So, essentially, mutations to transcription factors?
Yeah, things that change the balance of connectivity in the brain, for example. They're important to find because they hold promise of being able to modify the outcome of the disorder, if you can detect it early enough.
Things that are modifiers are likely to be, in my opinion, common polymorphisms. The things that are strongly contributory, I don't think are going to be common in the genome. They're going to be things that arose from mutation and survive in the human gene pool for one, two or three generations before getting eliminated because they're really nasty.
Is that why spontaneous mutations would most likely result in autism for males?
The model is that most sporadic cases are in fact these lightning strikes, which nobody likes to think about. I'm used to thinking about it because I'm a cancer researcher and when you get cancer, it's a lightning strike. You hear people say, "Oh I eat all the right things, I exercise, I don't smoke," and they still get cancer. I think it's natural for people to want to finger some cause that's controllable, but random processes are not controllable.
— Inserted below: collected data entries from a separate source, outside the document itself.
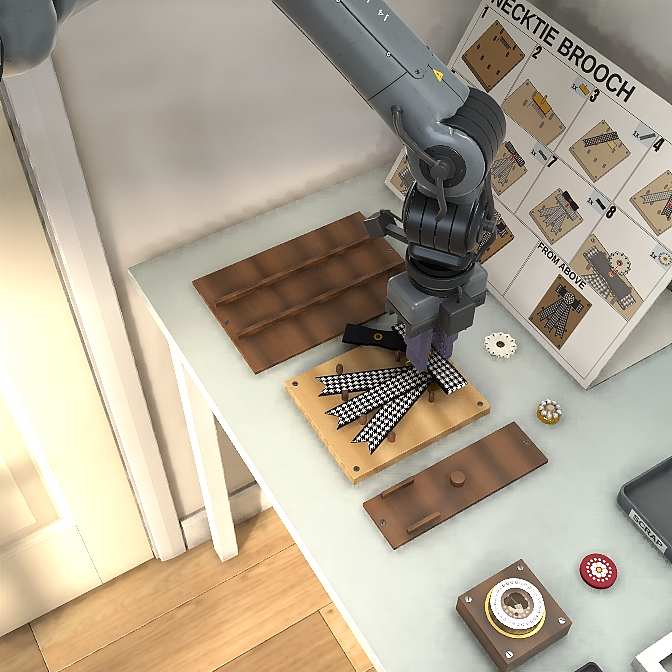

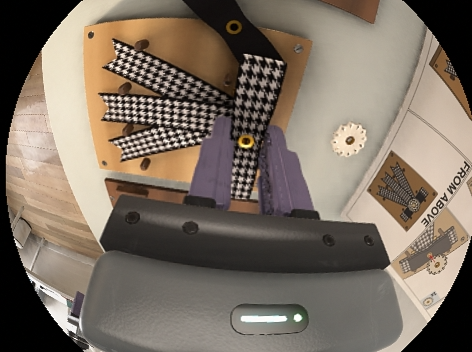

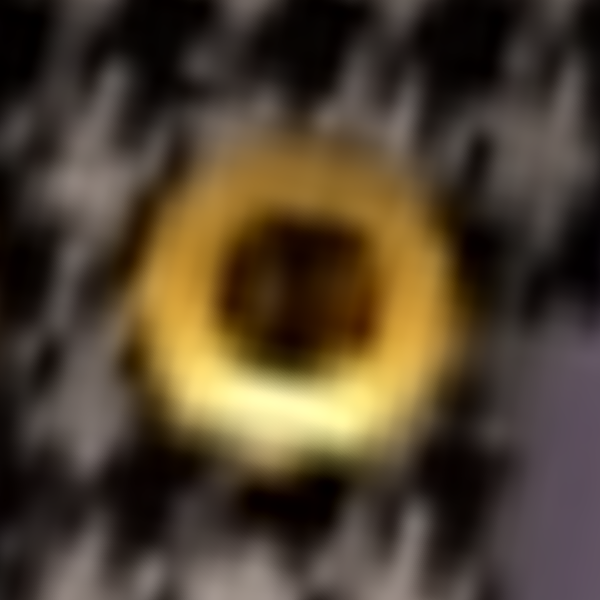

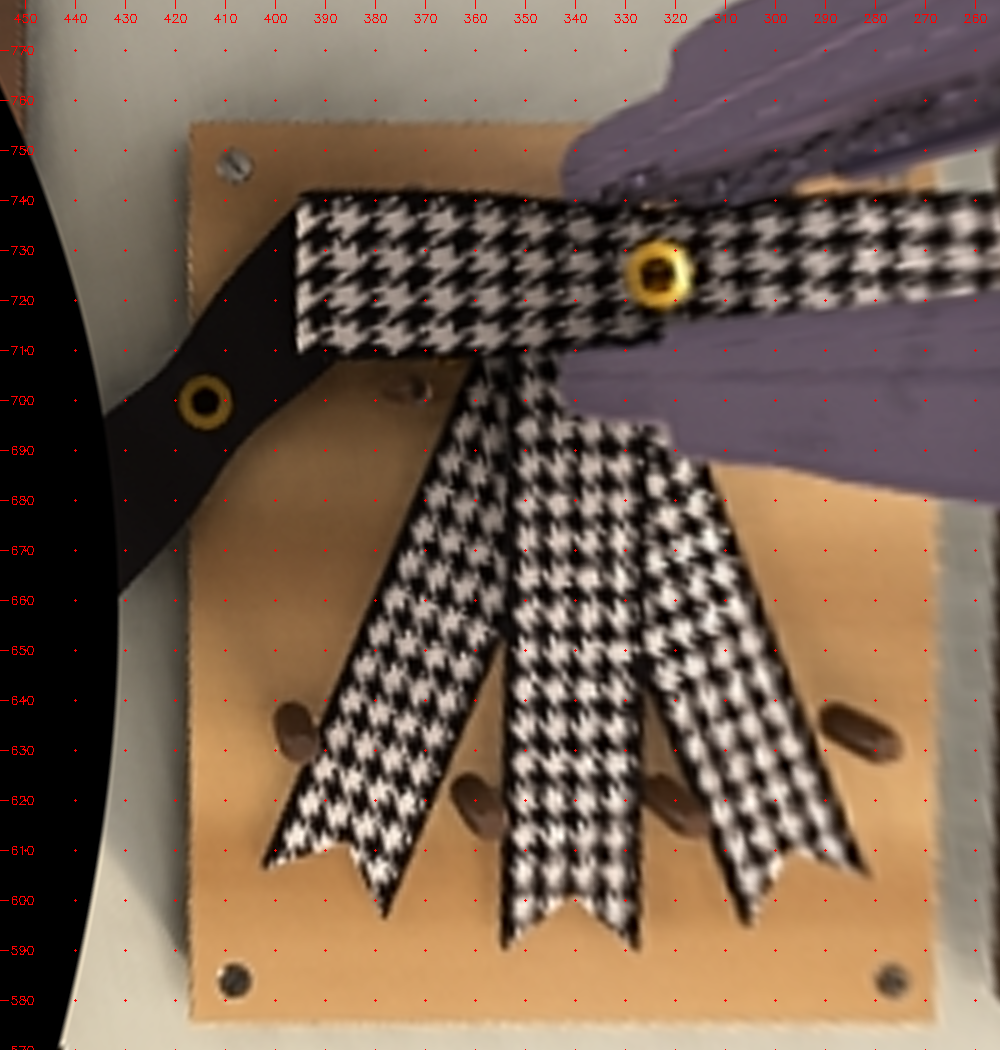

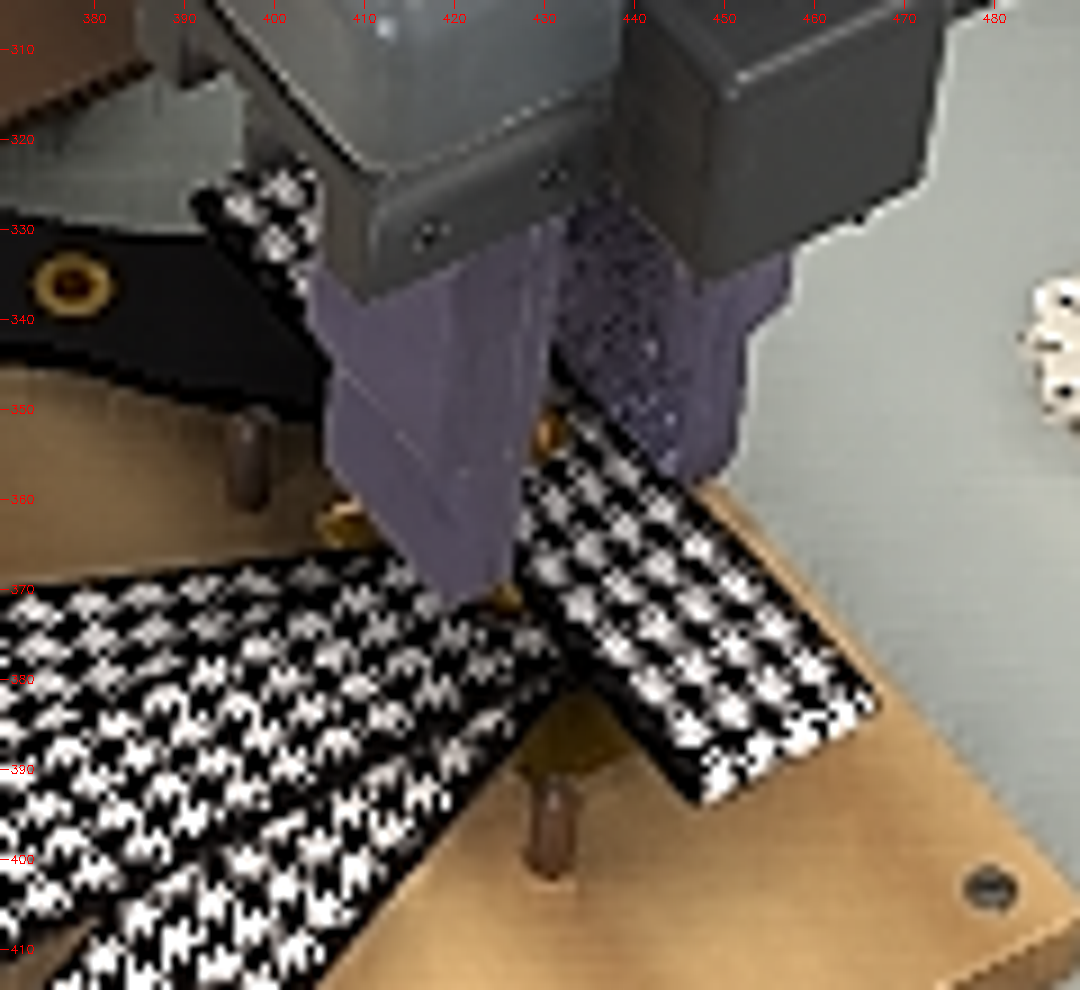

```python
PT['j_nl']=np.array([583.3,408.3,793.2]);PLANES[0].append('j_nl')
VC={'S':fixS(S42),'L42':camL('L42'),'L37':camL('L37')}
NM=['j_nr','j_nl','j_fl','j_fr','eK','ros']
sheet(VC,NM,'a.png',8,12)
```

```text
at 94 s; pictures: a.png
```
People are very reluctant to accept randomness as a factor in their lives.
How confident can you be attributing a large part of your theory to randomness with all the reports of increased incidence of autism in recent years?
There are a couple of things that draw a lot of attention. One of them is the apparent increased incidence. Another is the sense of many parents that there child is doing well and developing normally and then fairly suddenly seems to develop symptomatology. Those are the two things that I think are driving people to think in terms of models that are not genetic. So, we should probably talk about them separately.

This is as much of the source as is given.